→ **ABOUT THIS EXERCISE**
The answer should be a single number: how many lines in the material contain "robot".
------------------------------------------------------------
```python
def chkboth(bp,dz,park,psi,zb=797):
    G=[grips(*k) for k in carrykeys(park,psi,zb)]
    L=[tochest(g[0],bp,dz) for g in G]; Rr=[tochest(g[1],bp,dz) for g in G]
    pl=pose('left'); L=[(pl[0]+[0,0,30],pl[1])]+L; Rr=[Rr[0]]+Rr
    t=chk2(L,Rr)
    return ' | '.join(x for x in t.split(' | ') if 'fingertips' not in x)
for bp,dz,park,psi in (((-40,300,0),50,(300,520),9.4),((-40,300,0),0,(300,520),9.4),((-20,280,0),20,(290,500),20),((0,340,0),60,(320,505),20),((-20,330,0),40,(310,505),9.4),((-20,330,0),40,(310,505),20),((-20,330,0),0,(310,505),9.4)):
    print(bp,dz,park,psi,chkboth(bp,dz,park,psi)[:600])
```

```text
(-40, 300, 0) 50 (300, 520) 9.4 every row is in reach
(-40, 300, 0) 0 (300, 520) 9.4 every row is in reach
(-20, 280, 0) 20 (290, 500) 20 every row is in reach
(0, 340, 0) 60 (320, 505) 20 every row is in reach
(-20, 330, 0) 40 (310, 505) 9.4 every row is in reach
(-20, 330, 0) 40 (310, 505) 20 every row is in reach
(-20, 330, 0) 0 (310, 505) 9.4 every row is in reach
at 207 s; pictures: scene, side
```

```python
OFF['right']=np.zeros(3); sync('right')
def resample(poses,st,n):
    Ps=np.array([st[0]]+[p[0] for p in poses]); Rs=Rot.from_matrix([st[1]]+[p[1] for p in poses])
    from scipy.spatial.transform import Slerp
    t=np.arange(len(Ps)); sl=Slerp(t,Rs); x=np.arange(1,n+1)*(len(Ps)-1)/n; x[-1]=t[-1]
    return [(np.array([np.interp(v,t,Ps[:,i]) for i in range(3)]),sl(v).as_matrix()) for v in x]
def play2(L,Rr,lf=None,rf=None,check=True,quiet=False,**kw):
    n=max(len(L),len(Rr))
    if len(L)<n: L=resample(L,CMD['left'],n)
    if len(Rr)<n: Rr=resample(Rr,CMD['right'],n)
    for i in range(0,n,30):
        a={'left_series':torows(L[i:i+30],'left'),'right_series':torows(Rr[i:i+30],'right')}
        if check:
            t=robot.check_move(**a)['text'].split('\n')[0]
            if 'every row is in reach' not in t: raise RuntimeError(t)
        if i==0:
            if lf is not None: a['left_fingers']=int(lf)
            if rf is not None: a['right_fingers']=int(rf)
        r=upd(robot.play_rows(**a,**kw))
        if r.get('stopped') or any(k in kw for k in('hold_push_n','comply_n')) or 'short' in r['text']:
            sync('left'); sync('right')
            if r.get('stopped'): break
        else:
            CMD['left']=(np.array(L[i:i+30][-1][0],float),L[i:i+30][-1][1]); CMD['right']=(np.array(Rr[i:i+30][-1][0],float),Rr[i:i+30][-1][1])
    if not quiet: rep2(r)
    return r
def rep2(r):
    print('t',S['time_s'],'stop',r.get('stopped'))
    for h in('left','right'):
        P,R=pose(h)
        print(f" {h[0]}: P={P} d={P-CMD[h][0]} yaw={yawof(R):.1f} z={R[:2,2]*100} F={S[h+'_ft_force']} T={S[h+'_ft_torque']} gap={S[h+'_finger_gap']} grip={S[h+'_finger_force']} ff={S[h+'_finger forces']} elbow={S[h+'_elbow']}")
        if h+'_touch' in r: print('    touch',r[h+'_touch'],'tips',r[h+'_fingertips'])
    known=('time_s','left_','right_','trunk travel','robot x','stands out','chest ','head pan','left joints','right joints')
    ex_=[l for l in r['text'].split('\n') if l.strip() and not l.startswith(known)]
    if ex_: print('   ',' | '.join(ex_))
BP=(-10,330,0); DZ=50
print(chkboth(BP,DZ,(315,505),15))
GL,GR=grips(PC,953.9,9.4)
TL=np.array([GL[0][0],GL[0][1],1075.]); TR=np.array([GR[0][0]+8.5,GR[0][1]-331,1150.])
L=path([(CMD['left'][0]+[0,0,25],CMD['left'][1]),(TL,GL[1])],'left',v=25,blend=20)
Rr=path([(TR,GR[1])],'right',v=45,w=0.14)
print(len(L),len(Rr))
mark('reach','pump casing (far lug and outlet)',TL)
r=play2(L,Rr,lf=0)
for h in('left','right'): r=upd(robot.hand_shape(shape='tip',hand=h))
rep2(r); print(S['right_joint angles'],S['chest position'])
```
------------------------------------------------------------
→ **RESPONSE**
4